会社員と社長を兼業することは、上手に活用すれば多くのメリットがある一方で、注意が必要な点もあります。
それぞれについて理解し、自分に合った働き方を見つけることが重要です。
「法人設立・起業して社長になる」と「開業して個人事業主になる」の違い
会社員と社長兼業においては、個人事業主として開業する方法と、法人を設立する方法が考えられます。それぞれの方法には、税制面、法的責任、資金調達方法の観点で違いがありますので解説します。
税制面の違い
個人事業主として開業する場合、所得税がかかります。所得税は課税所得に応じて累進課税されるため、所得が高くなるほど税率が高くなります。
一方、法人設立の場合は法人税がかかります。
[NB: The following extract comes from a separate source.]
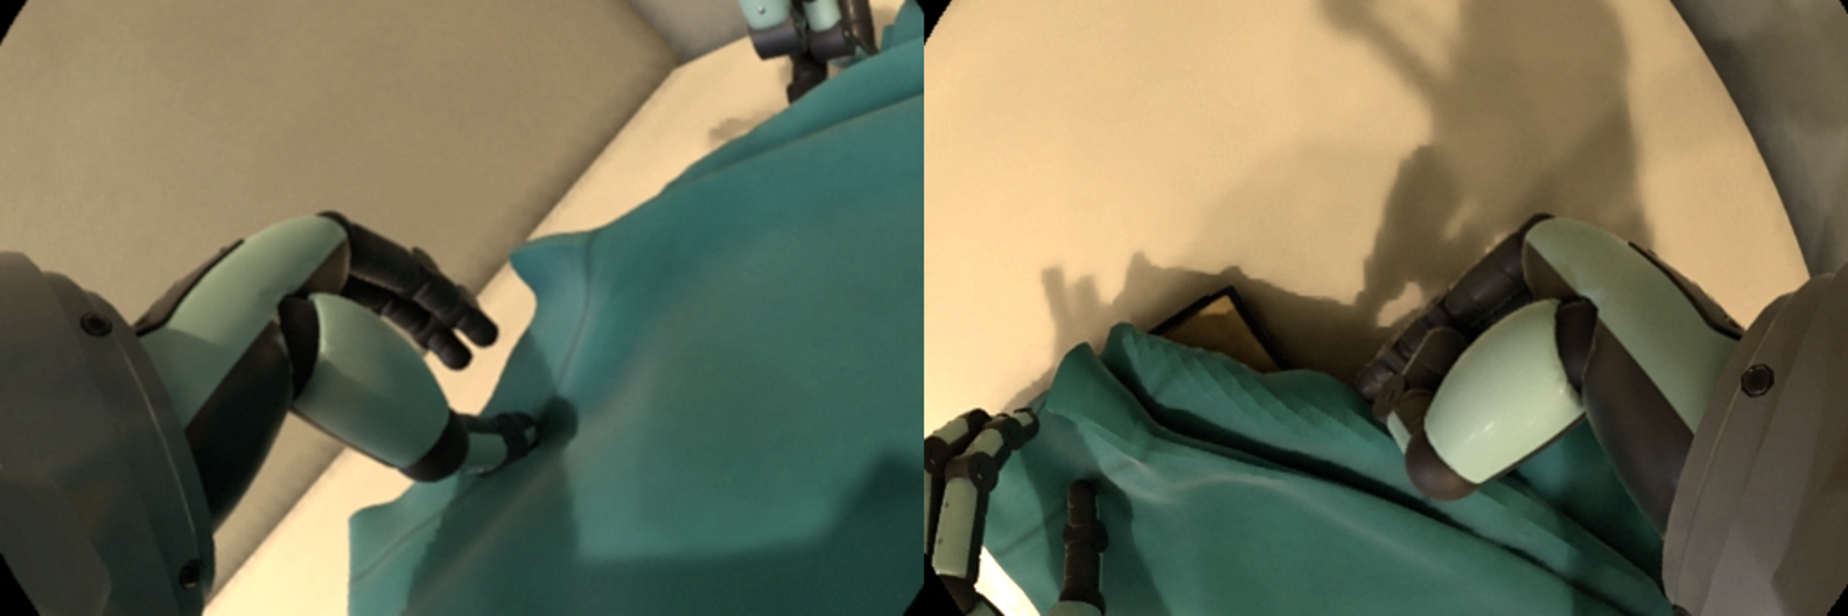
法人税は固定税率であるため、高額な利益を上げる場合は節税効果があることがあります。
法的責任の違い
個人事業主は、自己責任で事業を行うため、借金や損失に対して個人資産で責任を負う必要があります。
しかし、法人を設立すると、法人と個人の資産が分離されるため、法人の借金や損失に対して個人資産は保護されます。
資金調達方法の違い
個人事業主の場合、資金調達は自己資金や個人融資が主となります。もちろんビジネスローンやファクタリングといった方法をとることも可能です。しかし、法人の場合は銀行融資や投資家からの資金調達など、資金調達方法に幅が出ます。また、個人事業主よりも大きな資金を調達することも可能です。
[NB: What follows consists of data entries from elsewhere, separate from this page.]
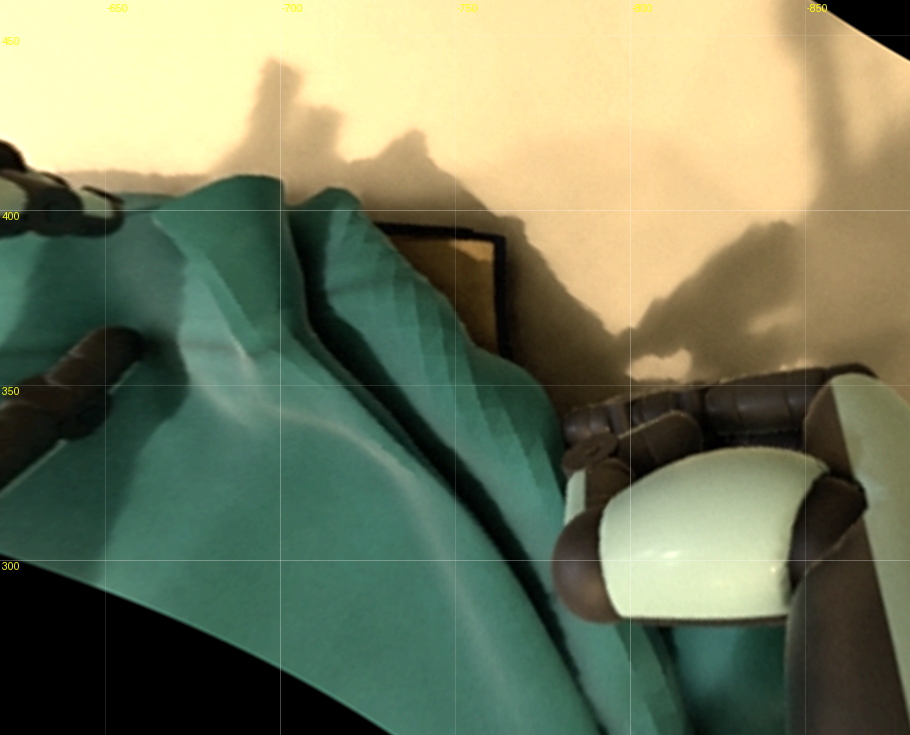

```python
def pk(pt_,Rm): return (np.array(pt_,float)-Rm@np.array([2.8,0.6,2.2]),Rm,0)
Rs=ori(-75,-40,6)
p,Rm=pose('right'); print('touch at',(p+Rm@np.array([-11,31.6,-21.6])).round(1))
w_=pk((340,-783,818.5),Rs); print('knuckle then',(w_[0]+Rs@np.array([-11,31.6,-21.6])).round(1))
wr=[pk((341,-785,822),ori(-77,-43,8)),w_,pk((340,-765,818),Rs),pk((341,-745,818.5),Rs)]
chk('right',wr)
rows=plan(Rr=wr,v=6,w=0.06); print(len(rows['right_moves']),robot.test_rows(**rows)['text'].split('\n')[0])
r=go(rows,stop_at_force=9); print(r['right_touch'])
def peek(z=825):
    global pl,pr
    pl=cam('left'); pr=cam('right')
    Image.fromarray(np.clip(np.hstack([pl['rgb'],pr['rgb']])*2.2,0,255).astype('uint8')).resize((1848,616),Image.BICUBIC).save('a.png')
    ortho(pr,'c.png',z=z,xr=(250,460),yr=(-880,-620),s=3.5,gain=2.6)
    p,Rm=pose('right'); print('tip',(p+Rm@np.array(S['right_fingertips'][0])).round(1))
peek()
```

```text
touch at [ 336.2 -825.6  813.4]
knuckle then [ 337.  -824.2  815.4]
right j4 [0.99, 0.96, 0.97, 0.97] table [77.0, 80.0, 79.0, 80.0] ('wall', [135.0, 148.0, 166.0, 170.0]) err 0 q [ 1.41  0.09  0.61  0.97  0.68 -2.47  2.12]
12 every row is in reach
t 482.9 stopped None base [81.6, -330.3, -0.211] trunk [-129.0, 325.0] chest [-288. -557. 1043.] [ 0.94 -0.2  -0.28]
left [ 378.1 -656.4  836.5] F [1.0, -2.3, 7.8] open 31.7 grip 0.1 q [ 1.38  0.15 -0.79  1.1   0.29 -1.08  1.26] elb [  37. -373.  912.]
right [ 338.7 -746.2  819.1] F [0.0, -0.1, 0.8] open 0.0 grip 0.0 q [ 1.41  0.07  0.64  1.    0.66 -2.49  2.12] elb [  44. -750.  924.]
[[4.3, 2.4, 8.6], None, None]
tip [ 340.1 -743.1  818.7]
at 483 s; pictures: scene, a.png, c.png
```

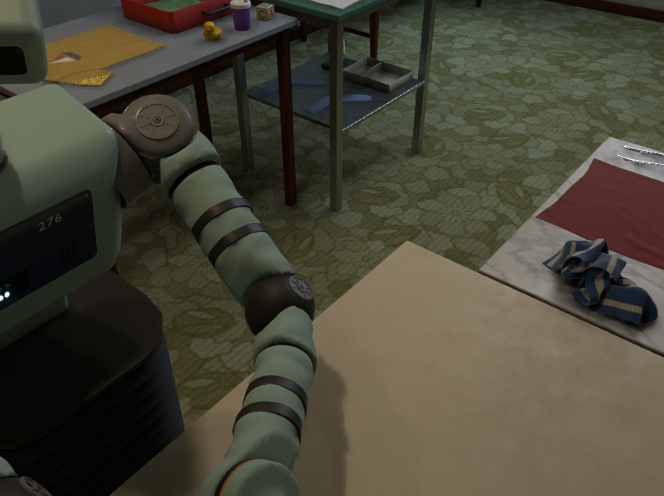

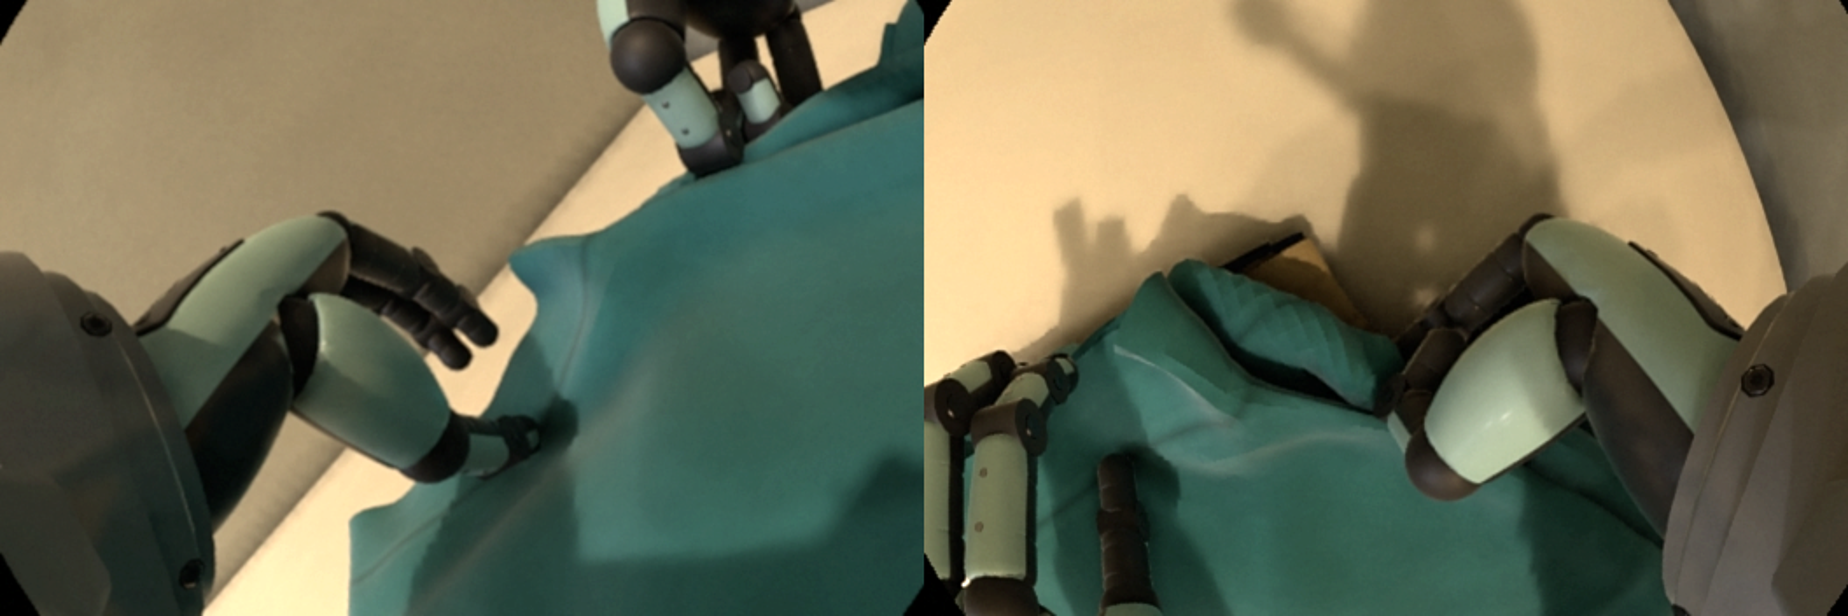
総じて、個人事業主として開業する場合は、手続きが簡単で開始費用が低いというメリットがありますが、法的責任が大きく、資金調達が限定的です。一方、法人設立の場合は、手続きや費用が多くかかるものの、法的責任が小さく、資金調達の幅が広がります。どちらの方法を選ぶかは、自分の事業規模やリスク許容度によって決めることが重要です。
「個人事業主としての開業するのがおすすめな人」「法人設立して社長になる方がおすすめな人」の違いは?
個人事業主として開業することと、法人設立して社長になることの違いを理解し、自分に適した働き方を選ぶことが重要です。それぞれおすすめな人の特徴を以下に示します。
個人事業主として開業がおすすめな人
- 手続きや開始費用を最小限に抑えたい人
- 事業規模が小さく、リスク許容度が高い人
- 独立して働きたいが、資金調達が限られる人
- 個人で完結するビジネスモデルを持っている人
個人事業主として開業するメリットは、手続きが簡単で開始費用が低い点です。また、事業規模が小さくリスク許容度が高い人には、個人事業主の柔軟性が魅力的です。ただし、法的責任が大きいため、自己資金で事業を行いたい人や、個人で完結するビジネスモデルを持っている人に向いています。
法人設立して社長になる方がおすすめな人
- 事業規模が大きく、リスク許容度が低い人
- 資金調達の幅を広げたい人
- 法人としての信用やブランド力を築きたい人
- 複数人で協力して事業を展開したい人
法人設立の場合は、手続きや費用がかかるものの、法人と個人の資産が分離されるため、法的責任が小さくなります。また、資金調達の幅が広がるため、事業規模が大きい人や、資金調達を行いたい人に適しています。さらに、法人としての信用やブランド力を築きたい人や、複数人で協力して事業を展開したい人にも法人設立がおすすめです。
まとめ
会社員と社長の兼業は、多くのメリットがありますが、法的問題や税制面のデメリットも理解しておくことが重要です。個人事業主と法人設立の違いを把握し、自分に適した働き方を選択することで、兼業の成功に繋げることができます。
自分の事業規模やリスク許容度、資金調達の必要性、事業の性質によって、適切な働き方を選びましょう。